SEGUNDA PARTE

¿Puede haber un fascismo en América Latina?

jueves 21 de enero de 2021 | 6:00hs.

Hace más de cien años la política popular fue una invención de la izquierda con sus grandes mítines y sus periódicos. A la derecha tradicional no le gustaba porque era más aristocrática. Debemos observar que inicialmente Hitler se hizo llamar nacionalsocialista. Mussolini se hizo llamar sindicalista nacional. Fue un intento de usar la popularidad del socialismo o de la lucha trabajadora y sumarlas al nacionalismo y los valores tradicionales. Ahora es un poco diferente, pero hay ejemplos, como la retórica de la igualdad con la que (los derechistas) dicen que, si hay un poder nativo o negro, por qué no habría un poder blanco. La nueva ultraderecha francesa promueve la idea de que los fascistas no deben hablar de supremacía, sino de igualdad de la raza blanca, por ejemplo. Y también la retórica de la liberación nacional de la gente blanca.

Debemos saber que, ante la lucha antifascista, la ultraderecha siempre dice que son víctimas: “nos han atacado, atacan nuestra libertad de expresión, nuestra propiedad privada, etc.”. Por lo tanto, creo que es importante recordar que la ultraderecha siempre se presenta como víctima y es típico en su identidad. ¿Víctima de quién? De los judíos, de los inmigrantes, de los desocupados, del feminismo, de los sindicalistas, etc. La pregunta que quizás debamos hacernos es cómo se desarrolla un movimiento fascista y autoritario, ya que en el inicio no es tan diferente a otros movimientos. Frente a él, se necesita crear una presencia en la comunidad, tener movilizaciones, periodismo, redes sociales y publicaciones.
Un gran historiador del fascismo, R. Paxton, afirma: “No deberíamos utilizar el término fascismo para dictaduras predemocráticas; por muy crueles que sean, carecen del entusiasmo de masas manipulado y de la energía demoníaca del fascismo, así como de la misión que este se plantea de ‘prescindir de las instituciones libres’ en pro de la fuerza, la pureza y la unidad de la nación”.
Otro componente del fascismo es la existencia de un personaje –o líder– apto para comprender las exigencias populares, responder a los factores de poder económico o militar, “aprender y repetir” un discurso persuasivo y disponer de un grupo adicto que lo secunde a ciegas –si es necesario, con la violencia–, independientemente de la razonabilidad de sus dichos. Y junto a estos rasgos, una cierta candidez y frustración política de los restantes ciudadanos, apta para digerir las propuestas del nuevo dirigente.
El comportamiento de Trump y Bolsonaro son claros ejemplos de prácticas fascistas: desprecio por los problemas sociales (como el coronavirus o la pobreza), ratificación de que la política de los sectores privilegiados es la solución de los problemas sociales (desocupación, marginalidad, salud, etc.) y que los reclamos sociales o sectoriales siempre deben ser reprimidos (como el golpe de estado de Bolivia contra Evo Morales recién elegido).
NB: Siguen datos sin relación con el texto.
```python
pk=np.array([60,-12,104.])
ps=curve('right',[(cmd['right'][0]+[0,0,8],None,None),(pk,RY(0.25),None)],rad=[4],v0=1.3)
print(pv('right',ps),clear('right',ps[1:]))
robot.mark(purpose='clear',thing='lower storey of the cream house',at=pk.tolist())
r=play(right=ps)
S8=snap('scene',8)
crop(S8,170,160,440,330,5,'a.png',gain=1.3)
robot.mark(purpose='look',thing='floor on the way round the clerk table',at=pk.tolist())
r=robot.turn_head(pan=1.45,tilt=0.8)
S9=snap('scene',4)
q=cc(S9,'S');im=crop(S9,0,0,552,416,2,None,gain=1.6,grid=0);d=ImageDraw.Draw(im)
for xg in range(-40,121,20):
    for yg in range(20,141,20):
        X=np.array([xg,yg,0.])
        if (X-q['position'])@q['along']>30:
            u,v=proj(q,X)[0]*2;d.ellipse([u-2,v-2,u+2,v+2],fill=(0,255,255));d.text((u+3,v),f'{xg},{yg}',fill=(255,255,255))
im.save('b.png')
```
En un sistema fascista reina la obediencia y el acatamiento infinito a la superioridad institucional.
Debemos en consecuencia tratar de consolidar los movimientos o partidos políticos tradicionales; no aceptar conductores con filosofías de origen mesiánico; evaluar críticamente sus contactos con los poderes económicos; prevenir el uso de la violencia en las cuestiones políticas; estar atentos a discursos –agresivos, chabacanos– generadores de movilizaciones masivas incontrolables; rechazar planteos de origen racial, étnico, ultranacionalistas, de género y similares.
En síntesis, creo que una ciudadanía –bien consciente y mejor politizada– debe ser la mejor defensa contra la instauración de regímenes fascistas en América Latina.